A House of My Own is a collection of more than forty essays, speeches, book introductions written for other writers, and letters written over the course of her career from 1984-2014. Each selection is introduced with a short header explaining the original provenance of the piece. One of the impetuses for publishing this book is to put some records straight: “The memories I present here are a way of claiming my real life and differentiating it from my fiction, since there seems to be so much out there assumed or invented about me.” In the introduction, she writes that many of the selections have been revised since their original delivery or publication in order to improve them. In some of the selections, asterisks in the original text offer insight into the ways Cisneros’ ideas and thoughts have changed in the years since.

For Cisneros, a dual citizen of Mexico and the United States, home is a house, a writing machine, and the company of her animals. In short, home is writing. This idea is emphasized in “No Place Like Home” when she writes about books being a kind of home, and the way she took “shelter” in a book she started writing in her MFA program. The book was not part of her thesis, but it provided her respite all the same. In “A Borrowed House,” she writes about her favorite childhood book The Little House, and the way the book had a grounding influence on her. In a way, the book becomes a life raft and a friend to Cisneros.



She also writes about her travels, undertaken because she felt provincial and wanted to impress her “Chicago nemesis, a man [she] considered sophisticated.” In “Hydra House,” she remembers her time in the Greek islands, where she finished The House on Mango Street. She and her friend rent rooms on Hydra and live the dream: scribbling in journals, collecting the local eccentrics, and enraging her publisher who was still waiting on the novel’s manuscript she had yet to deliver. She misses her planned meeting with her nemesis, causing him to rage, but she says, “I’d chosen my writing over a man. It wouldn’t be the last time.” She borrows a typewriter and finishes the book in only a few months.
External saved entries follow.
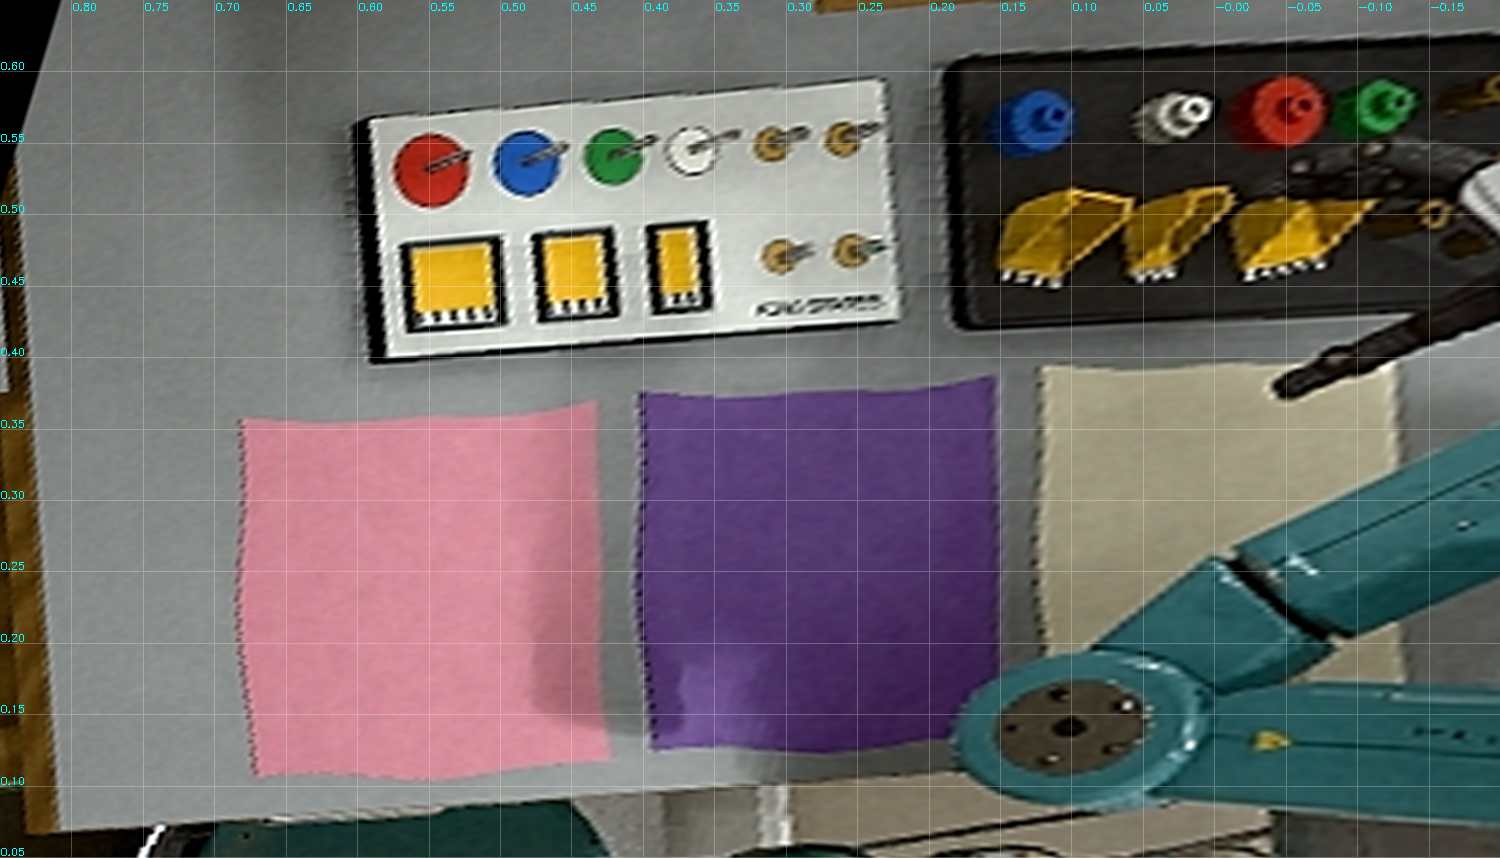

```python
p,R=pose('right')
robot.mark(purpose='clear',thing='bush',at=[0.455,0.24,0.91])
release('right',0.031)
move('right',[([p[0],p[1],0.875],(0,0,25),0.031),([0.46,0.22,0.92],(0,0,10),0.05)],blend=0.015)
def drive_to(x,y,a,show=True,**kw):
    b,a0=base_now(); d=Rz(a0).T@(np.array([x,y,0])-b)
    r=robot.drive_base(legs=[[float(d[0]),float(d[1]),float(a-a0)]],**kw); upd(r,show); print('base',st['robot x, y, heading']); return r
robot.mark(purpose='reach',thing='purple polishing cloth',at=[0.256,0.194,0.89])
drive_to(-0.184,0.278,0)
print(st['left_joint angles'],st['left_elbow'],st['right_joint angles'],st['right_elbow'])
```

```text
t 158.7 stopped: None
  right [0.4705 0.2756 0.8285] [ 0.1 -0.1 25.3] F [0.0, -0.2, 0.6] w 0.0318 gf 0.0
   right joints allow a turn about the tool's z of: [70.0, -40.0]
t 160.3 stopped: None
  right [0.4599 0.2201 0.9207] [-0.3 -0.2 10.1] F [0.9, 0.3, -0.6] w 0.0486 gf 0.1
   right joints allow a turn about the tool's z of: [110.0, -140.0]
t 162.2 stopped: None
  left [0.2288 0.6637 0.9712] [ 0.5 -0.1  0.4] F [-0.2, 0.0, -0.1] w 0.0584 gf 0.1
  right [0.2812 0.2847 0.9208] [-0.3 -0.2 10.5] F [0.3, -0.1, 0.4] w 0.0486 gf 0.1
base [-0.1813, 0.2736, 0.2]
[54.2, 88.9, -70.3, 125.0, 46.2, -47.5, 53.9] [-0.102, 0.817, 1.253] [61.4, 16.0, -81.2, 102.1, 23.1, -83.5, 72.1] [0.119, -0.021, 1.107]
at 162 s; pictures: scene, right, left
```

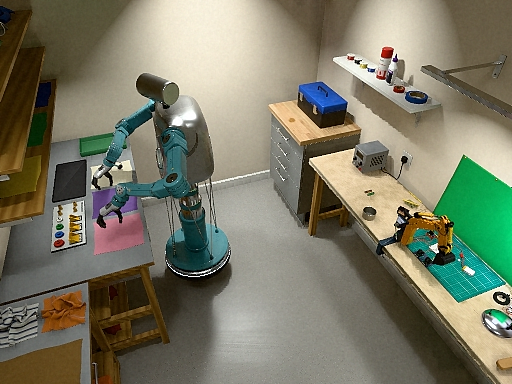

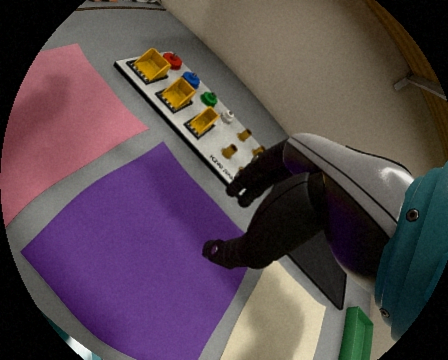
Cisneros covers a broad range of subjects. She writes about the difficulty of being a single, independent woman raised in a culture that values marriage and motherhood in “I Can Live Sola and I Love to Work.” She also writes about her parents in the essay “Tapicero’s Daughter” where she discusses her father’s work as an upholsterer and her mother’s love of collecting things. Both are eulogized in ofrendas. In “An Ofrenda for my Mother,” Cisneros credits her mother for forming the independent, searching woman that she is: “I became a writer thanks to a mother who was unhappy being a mother. She was a prisoner-of-war mother, banging on the bars of her cell all her life. Unhappy women do this. She searched for escape routes from her prison and found them in museums, public concerts, and the public library.” Her mother dreamed of being an artist, and had the talent, but was never able to see that dream through—it is not much of a leap to see a young Cisneros taking heed of her mother’s unhappiness and going out of her way to avoid the things that made her unhappy (marriage and children). The ofrenda also offers insight into Cisneros’s fierce determination to pursue her art at any cost.

She also makes space to celebrate art and work other than her own. She writes about meeting Luis Omar Salinas, a poet who was shy in person and then came alive when he performed. In “Falling in Love with Enamoramiento,” she writes about her admiration of sculptor José Luis Rivera-Barrera. She visited his work at the San Antonio Museum of Art and fell in love with several pieces she could not afford, including Enamoramiento, a sculpture of two lovers meeting in a kiss. Other artists who grace the pages of the book are Marguerite Duras, Gwendolyn Brooks, Eduardo Galeano, Chavela Vargas, Mercé Rodoreda, and Astor Piazzolla. They are novelists, activists, poets, and musicians, all of whom influence Cisneros.



Ultimately, A House of My Own is about identity, becoming, ideas of place and home. It won the PEN Center USA Literary Award for Creative Nonfiction in 2016. In addition to the revised essays, speeches, and letters, she also includes full-color photographs in many of the selections.